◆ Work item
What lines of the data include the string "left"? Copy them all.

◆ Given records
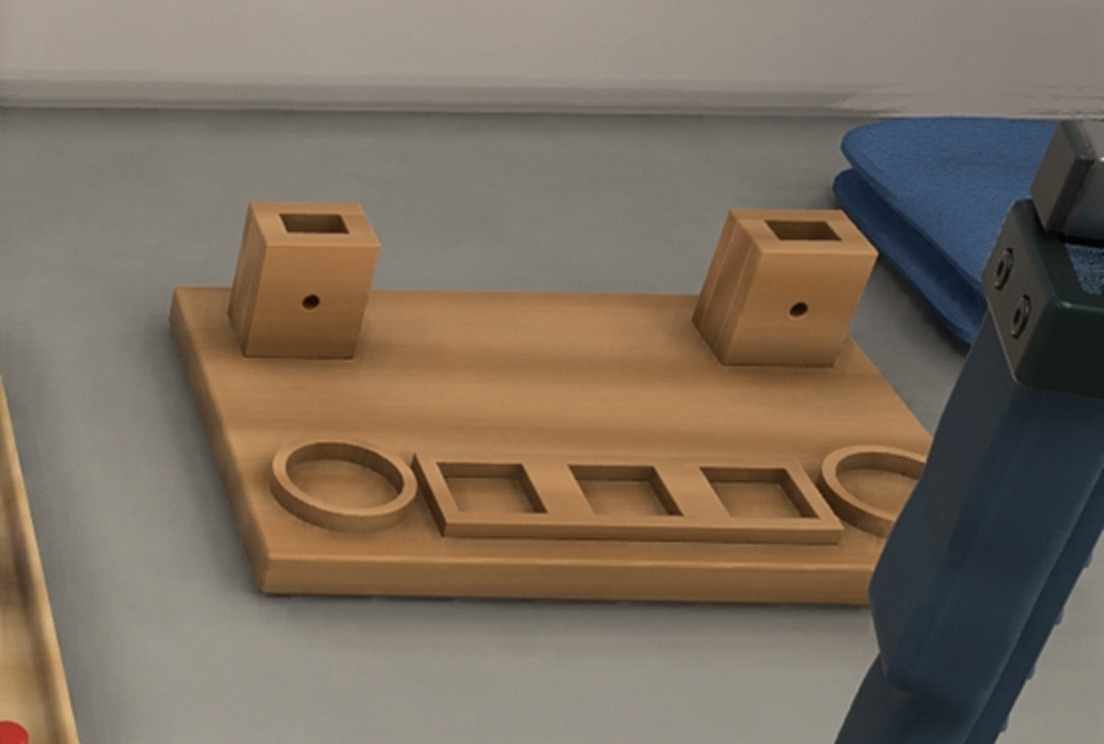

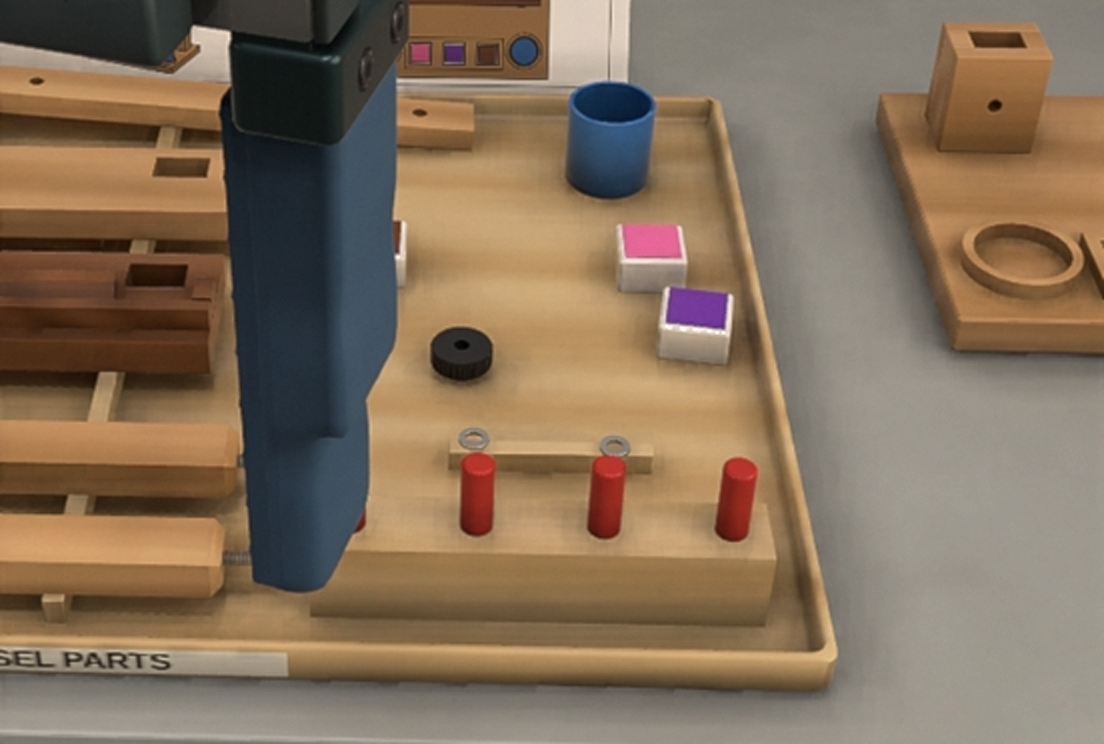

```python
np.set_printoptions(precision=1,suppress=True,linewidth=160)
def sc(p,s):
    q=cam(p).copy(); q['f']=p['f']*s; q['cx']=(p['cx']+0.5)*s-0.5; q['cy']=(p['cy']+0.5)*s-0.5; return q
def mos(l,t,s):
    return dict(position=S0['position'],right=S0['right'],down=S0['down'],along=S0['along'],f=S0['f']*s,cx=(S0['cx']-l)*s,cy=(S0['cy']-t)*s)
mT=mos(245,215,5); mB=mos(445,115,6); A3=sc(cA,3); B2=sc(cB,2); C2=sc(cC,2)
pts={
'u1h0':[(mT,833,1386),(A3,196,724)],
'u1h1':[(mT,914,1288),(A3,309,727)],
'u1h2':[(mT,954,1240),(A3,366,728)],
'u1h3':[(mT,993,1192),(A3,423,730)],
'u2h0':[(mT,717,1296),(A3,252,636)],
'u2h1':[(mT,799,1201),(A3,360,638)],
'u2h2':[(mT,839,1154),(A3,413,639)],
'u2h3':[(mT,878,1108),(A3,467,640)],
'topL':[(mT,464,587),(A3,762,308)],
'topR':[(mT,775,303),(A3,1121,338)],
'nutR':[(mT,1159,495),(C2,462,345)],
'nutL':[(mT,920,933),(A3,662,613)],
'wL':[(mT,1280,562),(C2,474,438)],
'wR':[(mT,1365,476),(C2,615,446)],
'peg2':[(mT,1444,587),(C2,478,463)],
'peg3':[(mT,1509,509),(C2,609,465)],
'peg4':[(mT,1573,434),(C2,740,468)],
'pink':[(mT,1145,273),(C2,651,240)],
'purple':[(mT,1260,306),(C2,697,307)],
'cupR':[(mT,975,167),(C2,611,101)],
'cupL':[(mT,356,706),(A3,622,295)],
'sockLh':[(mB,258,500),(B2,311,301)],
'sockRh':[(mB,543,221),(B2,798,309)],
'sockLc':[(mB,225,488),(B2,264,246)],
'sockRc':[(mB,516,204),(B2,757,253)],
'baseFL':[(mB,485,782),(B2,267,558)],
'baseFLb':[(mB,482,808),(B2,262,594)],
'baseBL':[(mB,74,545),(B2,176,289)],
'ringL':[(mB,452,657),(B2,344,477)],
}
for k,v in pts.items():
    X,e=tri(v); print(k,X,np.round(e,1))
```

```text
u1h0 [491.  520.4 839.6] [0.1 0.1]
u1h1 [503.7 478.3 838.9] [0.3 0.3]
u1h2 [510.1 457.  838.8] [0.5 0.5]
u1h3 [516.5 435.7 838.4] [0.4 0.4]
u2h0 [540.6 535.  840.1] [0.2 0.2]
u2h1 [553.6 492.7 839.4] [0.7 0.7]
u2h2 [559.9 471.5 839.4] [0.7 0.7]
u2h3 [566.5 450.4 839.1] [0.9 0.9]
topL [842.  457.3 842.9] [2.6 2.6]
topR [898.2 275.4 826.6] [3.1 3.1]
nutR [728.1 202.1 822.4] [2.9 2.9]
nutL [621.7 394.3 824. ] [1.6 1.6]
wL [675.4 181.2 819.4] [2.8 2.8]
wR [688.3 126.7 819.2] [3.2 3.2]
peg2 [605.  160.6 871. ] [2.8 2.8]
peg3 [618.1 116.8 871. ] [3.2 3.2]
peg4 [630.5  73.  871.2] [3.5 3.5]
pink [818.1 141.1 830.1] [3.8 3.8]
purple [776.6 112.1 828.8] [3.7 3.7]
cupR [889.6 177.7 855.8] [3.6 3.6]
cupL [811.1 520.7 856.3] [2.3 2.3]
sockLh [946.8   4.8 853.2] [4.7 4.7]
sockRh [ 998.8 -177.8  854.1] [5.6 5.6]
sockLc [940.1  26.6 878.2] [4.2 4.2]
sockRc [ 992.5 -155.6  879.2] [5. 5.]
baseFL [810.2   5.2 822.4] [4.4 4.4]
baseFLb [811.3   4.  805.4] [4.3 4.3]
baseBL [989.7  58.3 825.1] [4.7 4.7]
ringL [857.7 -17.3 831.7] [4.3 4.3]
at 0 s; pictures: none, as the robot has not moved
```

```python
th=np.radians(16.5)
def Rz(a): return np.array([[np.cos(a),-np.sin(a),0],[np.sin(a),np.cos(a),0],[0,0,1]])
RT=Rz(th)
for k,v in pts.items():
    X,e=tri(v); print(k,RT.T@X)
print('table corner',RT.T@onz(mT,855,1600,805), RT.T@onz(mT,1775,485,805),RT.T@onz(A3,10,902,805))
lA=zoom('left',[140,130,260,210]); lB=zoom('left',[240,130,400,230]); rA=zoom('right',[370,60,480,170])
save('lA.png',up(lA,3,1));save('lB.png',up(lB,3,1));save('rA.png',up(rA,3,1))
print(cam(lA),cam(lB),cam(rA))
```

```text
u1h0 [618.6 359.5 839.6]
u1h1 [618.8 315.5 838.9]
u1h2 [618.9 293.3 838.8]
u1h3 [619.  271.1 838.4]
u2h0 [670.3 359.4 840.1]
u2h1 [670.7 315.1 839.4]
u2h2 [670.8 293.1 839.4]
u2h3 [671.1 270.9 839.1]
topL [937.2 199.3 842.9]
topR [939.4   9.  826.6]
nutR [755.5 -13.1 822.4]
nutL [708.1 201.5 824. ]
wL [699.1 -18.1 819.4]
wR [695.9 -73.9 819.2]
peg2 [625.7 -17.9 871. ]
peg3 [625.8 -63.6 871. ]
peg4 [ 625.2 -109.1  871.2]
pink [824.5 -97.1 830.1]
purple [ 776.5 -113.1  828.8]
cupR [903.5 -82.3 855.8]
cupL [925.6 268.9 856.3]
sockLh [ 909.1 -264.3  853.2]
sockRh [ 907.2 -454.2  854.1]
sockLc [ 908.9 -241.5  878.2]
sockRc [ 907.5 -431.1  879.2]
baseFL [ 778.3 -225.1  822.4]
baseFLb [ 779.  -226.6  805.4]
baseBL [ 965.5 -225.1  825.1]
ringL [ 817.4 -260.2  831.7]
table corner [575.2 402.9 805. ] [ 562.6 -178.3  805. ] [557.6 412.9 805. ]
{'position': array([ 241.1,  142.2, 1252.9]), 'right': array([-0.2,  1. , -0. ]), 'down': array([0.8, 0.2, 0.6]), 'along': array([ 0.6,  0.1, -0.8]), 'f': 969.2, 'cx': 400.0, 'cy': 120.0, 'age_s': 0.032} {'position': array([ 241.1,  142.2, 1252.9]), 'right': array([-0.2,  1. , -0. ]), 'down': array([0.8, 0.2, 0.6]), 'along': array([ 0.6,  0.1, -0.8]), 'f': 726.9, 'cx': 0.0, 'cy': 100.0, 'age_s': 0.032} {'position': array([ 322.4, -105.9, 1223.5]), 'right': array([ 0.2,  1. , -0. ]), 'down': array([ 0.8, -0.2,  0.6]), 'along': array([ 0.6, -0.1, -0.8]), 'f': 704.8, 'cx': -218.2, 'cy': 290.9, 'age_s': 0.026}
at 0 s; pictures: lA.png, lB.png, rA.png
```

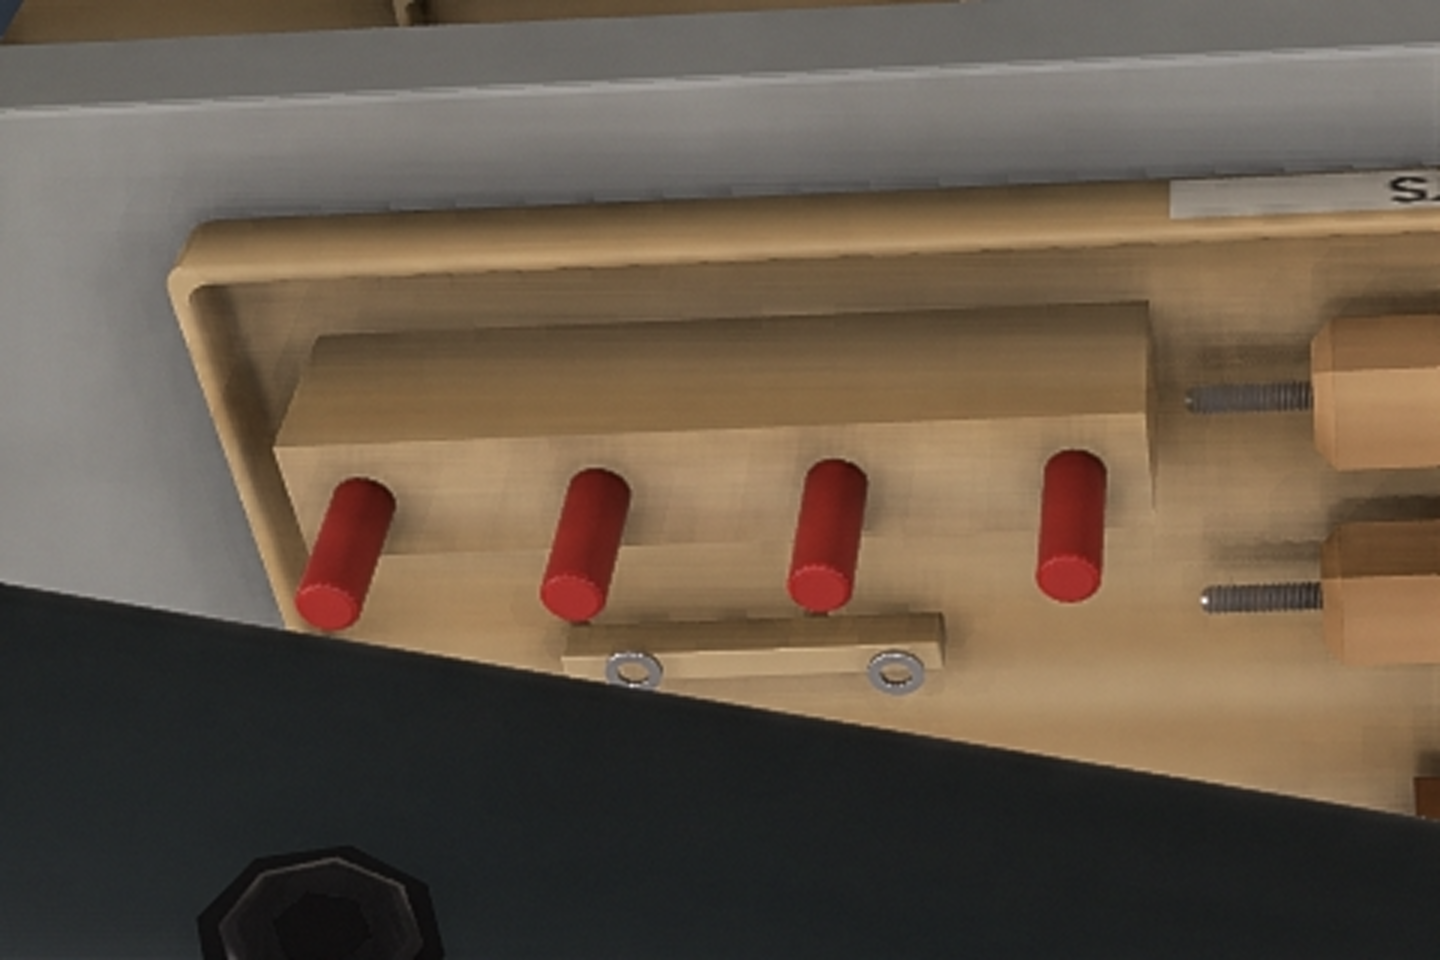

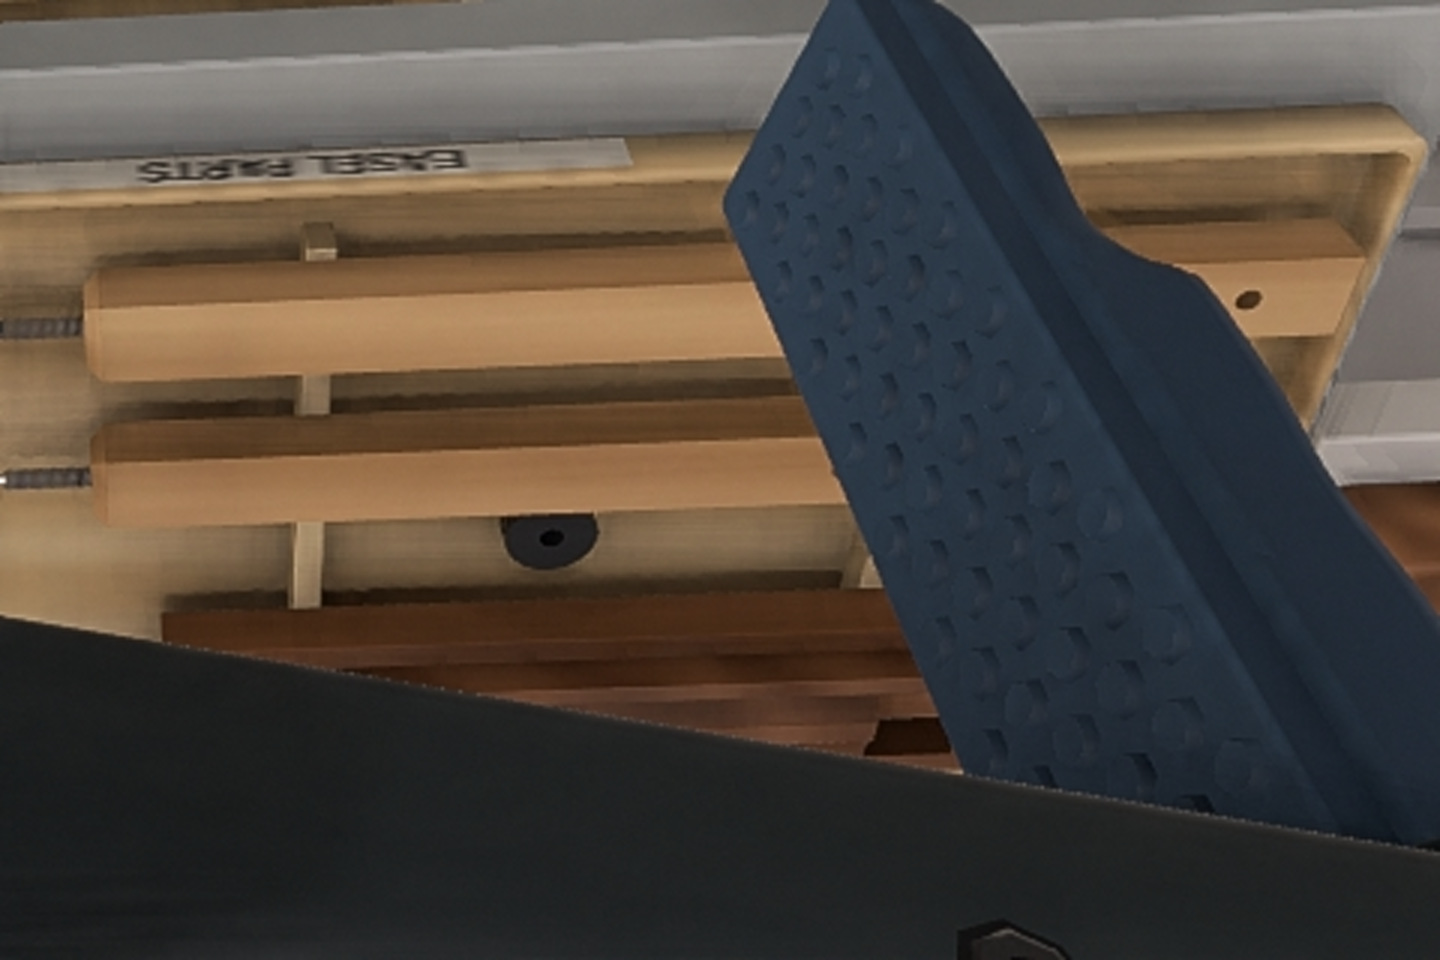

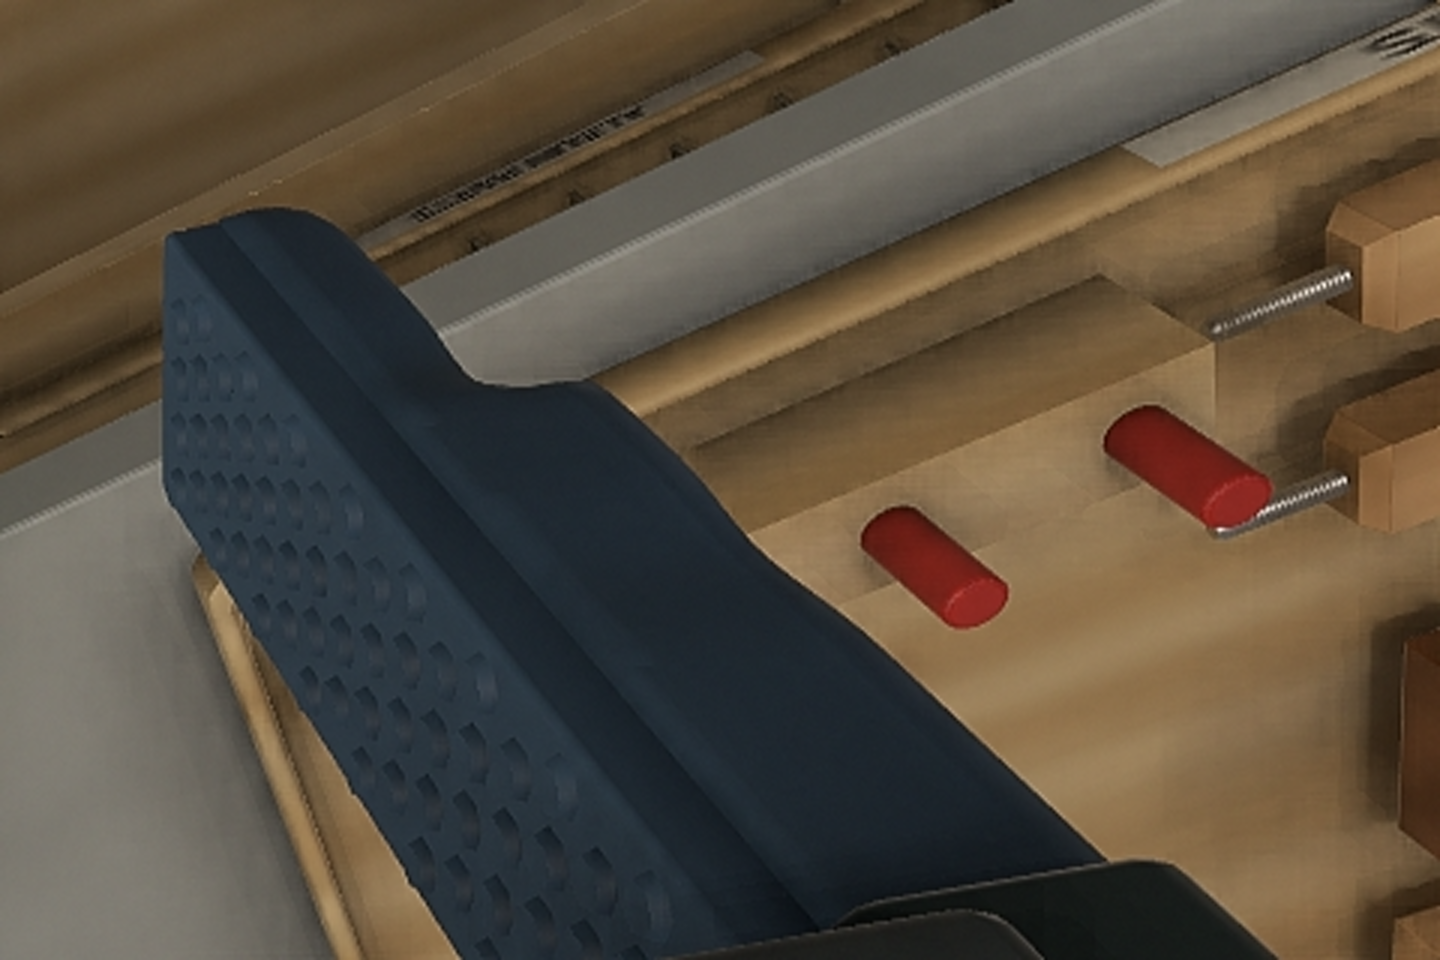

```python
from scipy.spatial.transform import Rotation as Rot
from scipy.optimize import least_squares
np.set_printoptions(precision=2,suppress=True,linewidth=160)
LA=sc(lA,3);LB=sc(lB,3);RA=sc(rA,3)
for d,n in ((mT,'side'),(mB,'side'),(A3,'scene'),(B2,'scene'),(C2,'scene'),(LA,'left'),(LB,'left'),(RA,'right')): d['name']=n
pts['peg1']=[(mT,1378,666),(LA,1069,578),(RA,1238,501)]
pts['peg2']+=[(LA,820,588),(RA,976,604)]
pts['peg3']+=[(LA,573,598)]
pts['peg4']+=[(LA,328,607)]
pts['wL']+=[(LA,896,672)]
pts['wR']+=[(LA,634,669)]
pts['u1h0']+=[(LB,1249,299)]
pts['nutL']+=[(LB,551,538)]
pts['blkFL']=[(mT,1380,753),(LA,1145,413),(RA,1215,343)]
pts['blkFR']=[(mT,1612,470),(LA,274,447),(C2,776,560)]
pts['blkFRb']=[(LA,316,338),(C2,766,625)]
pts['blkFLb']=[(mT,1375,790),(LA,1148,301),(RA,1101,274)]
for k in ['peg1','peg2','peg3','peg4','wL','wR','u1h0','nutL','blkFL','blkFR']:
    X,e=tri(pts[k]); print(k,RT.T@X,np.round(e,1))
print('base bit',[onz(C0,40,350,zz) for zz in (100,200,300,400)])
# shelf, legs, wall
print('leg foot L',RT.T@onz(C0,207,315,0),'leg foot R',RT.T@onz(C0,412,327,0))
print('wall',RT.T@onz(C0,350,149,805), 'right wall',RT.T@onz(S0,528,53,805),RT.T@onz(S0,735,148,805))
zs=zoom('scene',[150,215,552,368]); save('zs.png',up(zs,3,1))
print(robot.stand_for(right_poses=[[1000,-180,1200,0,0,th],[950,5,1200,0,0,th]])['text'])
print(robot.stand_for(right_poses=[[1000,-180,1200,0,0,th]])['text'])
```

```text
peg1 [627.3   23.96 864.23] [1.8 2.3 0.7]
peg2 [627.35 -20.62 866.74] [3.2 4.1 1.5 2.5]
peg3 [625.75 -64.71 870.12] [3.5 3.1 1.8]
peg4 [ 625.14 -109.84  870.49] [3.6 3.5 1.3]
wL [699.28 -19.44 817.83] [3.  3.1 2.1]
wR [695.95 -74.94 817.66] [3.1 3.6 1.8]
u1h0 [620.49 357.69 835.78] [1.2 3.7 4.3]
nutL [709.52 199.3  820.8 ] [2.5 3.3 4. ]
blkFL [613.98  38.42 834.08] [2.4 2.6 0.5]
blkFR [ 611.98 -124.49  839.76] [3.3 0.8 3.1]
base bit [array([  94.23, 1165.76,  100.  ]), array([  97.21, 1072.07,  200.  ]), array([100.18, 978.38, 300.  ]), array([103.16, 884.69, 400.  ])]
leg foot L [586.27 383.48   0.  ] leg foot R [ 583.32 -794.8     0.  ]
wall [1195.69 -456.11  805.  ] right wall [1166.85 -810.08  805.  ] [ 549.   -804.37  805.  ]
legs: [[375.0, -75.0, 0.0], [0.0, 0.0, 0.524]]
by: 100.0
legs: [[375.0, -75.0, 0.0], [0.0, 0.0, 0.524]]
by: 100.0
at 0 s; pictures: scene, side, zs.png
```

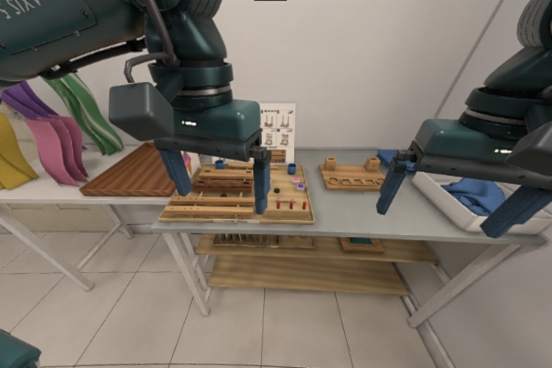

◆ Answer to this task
lA=zoom('left',[140,130,260,210]); lB=zoom('left',[240,130,400,230]); rA=zoom('right',[370,60,480,170])
for d,n in ((mT,'side'),(mB,'side'),(A3,'scene'),(B2,'scene'),(C2,'scene'),(LA,'left'),(LB,'left'),(RA,'right')): d['name']=n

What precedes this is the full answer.